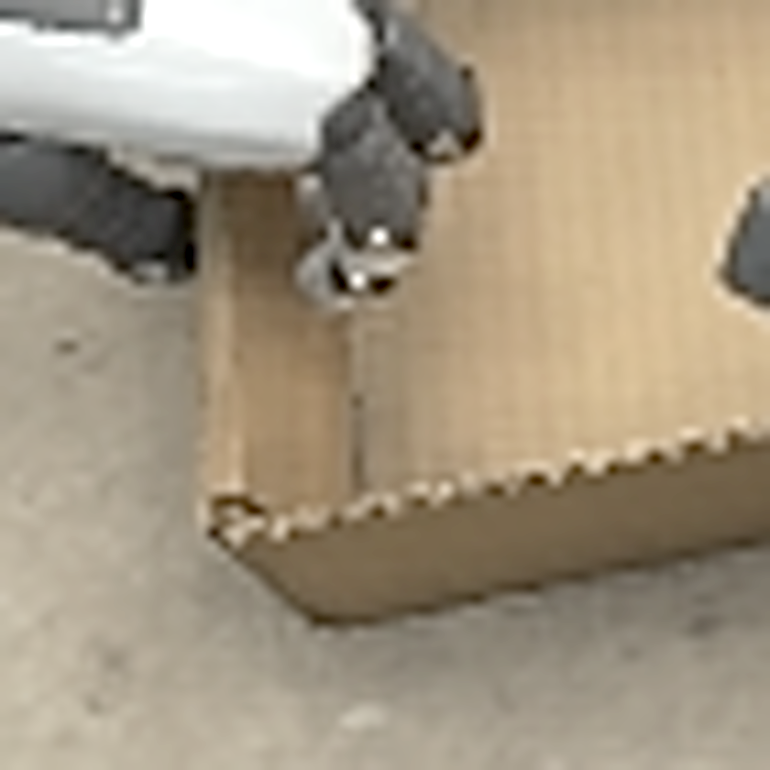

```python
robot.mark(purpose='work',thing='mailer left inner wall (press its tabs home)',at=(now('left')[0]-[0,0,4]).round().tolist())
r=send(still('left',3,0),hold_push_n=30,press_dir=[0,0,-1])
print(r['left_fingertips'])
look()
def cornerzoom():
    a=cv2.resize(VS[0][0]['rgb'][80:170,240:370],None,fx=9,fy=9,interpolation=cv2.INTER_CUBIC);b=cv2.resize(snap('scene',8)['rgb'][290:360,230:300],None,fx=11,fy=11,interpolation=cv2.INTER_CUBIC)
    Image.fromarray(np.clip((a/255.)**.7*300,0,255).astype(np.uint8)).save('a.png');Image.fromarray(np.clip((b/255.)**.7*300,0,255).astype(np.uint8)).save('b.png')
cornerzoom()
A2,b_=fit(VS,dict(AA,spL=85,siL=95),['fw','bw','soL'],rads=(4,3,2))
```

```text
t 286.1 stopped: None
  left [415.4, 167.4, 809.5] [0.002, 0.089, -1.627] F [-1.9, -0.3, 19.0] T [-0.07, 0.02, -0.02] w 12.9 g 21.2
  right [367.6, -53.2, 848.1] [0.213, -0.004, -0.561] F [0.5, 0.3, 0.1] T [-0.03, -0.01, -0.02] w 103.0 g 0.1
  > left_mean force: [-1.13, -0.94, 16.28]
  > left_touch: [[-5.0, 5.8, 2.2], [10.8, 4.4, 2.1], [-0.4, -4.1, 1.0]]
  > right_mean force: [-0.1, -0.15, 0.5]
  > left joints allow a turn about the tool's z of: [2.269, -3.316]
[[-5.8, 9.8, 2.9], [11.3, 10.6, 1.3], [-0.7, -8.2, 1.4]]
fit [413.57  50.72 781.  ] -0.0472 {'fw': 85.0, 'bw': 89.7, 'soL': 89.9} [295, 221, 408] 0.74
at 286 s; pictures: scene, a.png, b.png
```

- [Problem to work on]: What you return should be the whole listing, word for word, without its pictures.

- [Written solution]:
```python
robot.mark(purpose='work',thing='mailer left inner wall (press its tabs home)',at=(now('left')[0]-[0,0,4]).round().tolist())
r=send(still('left',3,0),hold_push_n=30,press_dir=[0,0,-1])
print(r['left_fingertips'])
look()
def cornerzoom():
    a=cv2.resize(VS[0][0]['rgb'][80:170,240:370],None,fx=9,fy=9,interpolation=cv2.INTER_CUBIC);b=cv2.resize(snap('scene',8)['rgb'][290:360,230:300],None,fx=11,fy=11,interpolation=cv2.INTER_CUBIC)
    Image.fromarray(np.clip((a/255.)**.7*300,0,255).astype(np.uint8)).save('a.png');Image.fromarray(np.clip((b/255.)**.7*300,0,255).astype(np.uint8)).save('b.png')
cornerzoom()
A2,b_=fit(VS,dict(AA,spL=85,siL=95),['fw','bw','soL'],rads=(4,3,2))
```

```text
t 286.1 stopped: None
  left [415.4, 167.4, 809.5] [0.002, 0.089, -1.627] F [-1.9, -0.3, 19.0] T [-0.07, 0.02, -0.02] w 12.9 g 21.2
  right [367.6, -53.2, 848.1] [0.213, -0.004, -0.561] F [0.5, 0.3, 0.1] T [-0.03, -0.01, -0.02] w 103.0 g 0.1
  > left_mean force: [-1.13, -0.94, 16.28]
  > left_touch: [[-5.0, 5.8, 2.2], [10.8, 4.4, 2.1], [-0.4, -4.1, 1.0]]
  > right_mean force: [-0.1, -0.15, 0.5]
  > left joints allow a turn about the tool's z of: [2.269, -3.316]
[[-5.8, 9.8, 2.9], [11.3, 10.6, 1.3], [-0.7, -8.2, 1.4]]
fit [413.57  50.72 781.  ] -0.0472 {'fw': 85.0, 'bw': 89.7, 'soL': 89.9} [295, 221, 408] 0.74
at 286 s; pictures: scene, a.png, b.png
```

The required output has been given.